History Repeats

Ugh, I had another splurge last night, and I’m not that proud of this one; I was doing great all day, eating intuitively and the whatnot, when after dinner (which I waited until I was hungry to eat, around 7:30 p.m.) I was struck by the worst craving for something sweet. Well, I indulged it, and this would have been fine had I stopped with the one indulgence, but in addition to my ice cream/warm delight combo I also downed 3 Reese’s sticks and 8 Newman-O’s (which are very tasty, by the way). Granted, after I tallied up the damage I found it wasn’t as bad as last week’s splurge and I can still meet my goal of an 1,850 calorie average for the week, but only if I eat approximately 1,550 calories per day the rest of the week. Now, I would have much rather have had those calories I spent tonight spread out over the week—particularly since I was doing so well eating intuitively—but I just got into such a frenzy. And, I really have no idea why such an intense need to feed came over me all of a sudden. Alas. Now, I’ll have to count calories, because I really don’t want to see another gain this week.

I’m hoping the gains I’ve seen thus far while maintaining are just my metabolism readjusting to more calories (I have to remember that I’ve more or less only been eating 1,600 calories per day for the past year, and then some) and that soon maybe it’ll pick up.

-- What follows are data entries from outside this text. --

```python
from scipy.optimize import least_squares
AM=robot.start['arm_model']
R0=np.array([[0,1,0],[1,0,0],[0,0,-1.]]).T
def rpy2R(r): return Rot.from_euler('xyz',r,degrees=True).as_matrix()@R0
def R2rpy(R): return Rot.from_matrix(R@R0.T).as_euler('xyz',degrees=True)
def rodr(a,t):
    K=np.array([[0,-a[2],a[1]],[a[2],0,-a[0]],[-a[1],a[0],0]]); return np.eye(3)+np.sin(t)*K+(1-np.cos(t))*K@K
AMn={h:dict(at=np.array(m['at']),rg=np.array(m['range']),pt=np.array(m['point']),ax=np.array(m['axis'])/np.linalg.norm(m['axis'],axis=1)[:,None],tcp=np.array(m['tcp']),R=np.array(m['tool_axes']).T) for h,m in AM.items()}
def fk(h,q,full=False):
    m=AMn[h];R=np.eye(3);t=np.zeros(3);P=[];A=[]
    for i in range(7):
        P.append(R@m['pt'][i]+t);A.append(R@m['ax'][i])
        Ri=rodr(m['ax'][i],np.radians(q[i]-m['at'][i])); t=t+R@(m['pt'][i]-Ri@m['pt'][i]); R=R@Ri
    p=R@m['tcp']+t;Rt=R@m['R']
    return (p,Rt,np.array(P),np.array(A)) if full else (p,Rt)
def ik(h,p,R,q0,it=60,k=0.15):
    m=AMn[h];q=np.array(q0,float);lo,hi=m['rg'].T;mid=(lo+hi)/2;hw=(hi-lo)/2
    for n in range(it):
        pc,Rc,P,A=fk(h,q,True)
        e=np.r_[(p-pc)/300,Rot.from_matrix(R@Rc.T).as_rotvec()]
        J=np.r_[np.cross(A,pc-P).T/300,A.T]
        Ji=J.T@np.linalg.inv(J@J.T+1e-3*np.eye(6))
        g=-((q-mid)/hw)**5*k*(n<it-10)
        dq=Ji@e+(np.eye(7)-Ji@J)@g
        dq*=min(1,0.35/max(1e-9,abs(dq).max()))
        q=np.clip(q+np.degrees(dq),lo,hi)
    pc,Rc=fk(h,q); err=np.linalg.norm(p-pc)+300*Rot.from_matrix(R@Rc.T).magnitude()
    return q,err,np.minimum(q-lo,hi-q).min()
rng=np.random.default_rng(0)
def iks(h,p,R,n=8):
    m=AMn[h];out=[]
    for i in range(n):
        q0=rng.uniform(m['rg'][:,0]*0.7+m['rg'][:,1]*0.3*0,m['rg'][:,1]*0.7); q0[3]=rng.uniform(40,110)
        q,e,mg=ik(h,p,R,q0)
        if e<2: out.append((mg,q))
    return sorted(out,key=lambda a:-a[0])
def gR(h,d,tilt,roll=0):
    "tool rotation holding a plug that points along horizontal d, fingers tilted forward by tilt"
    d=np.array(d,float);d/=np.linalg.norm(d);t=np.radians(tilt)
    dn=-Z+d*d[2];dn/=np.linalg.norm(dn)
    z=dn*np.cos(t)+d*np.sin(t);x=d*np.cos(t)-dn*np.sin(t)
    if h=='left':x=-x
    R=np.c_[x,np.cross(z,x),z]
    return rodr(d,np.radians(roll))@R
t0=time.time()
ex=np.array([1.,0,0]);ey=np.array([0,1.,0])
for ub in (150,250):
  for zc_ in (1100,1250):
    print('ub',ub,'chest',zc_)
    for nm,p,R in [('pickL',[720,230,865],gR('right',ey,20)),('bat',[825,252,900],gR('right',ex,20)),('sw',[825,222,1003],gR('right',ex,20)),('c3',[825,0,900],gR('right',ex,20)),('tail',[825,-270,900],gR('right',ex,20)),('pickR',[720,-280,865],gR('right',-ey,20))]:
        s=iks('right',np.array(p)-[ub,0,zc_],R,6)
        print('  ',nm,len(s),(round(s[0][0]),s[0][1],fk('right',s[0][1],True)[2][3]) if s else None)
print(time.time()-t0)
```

I’m still sad, though, that I chowed so much when a normal person would have stopped at one treat. What came over me? Lesson learned, though; I can’t have things like cookies and whatnot in my personal space. I bought the Newman-Os last week and had been just letting them chill out until I could eat more than a few (I didn’ want to open the bag just to eat one and have the rest of the bag go stale), but I think with stuff like that I just end up only eating them when I get into a frenzy like I did tonight, rather than in moderation on a day-to-day basis because, really, I know I can’t enjoy just two cookies; that’s just not enough for me come snack time.

ARGH ANGRY. But, I’m not going to beat myself up about it; I have a midterm coming up tomorrow and had two essays due last week, and I think the stress is just catching up with me. That, and I’m wondering if I’m missing something in my diet; when I spoke to the nutritionist about cravings for sweets, she said that is generally a sign that your body isn’t getting enough fuel. And on the one hand I think, “Well, I’ve been pretty satisfied each day!” But on the other hand, I did run over 6 miles yesterday morning and I haven’t had any lean protein (unless you count eggs, hotdogs or the roast beef/tuna I put on my sandwiches) since my first week of school. Maybe I should just bite the bullet and go to the cafeteria/order something from a local restaurant for a protein boost. I’m also P.M.S.-ing, though, and I feel like a large meal would send me over the edge eating-wise, and I don’t want to have to diet next week! Though, I have a feeling I’m going to have to, if only as a preventive measure on account of the wedding I’m going to on the 7th of November—I’d hate to get on the scale the Friday before and be outside my goal range, and thus feel like I couldn’t enjoy myself at such a special event. This is really a bad time—what with the holidays coming up and a stressful schedule overall—to try and learn intuitive eating but, if not now, when? Regardless, I woke up this morning with a horrible appetite; maybe I should just eat what I want today without going overboard and start my diet program tomorrow? I don’t know what to do!

Edit: I just demolished six cookies before breakfast. This day is not heading anywhere good.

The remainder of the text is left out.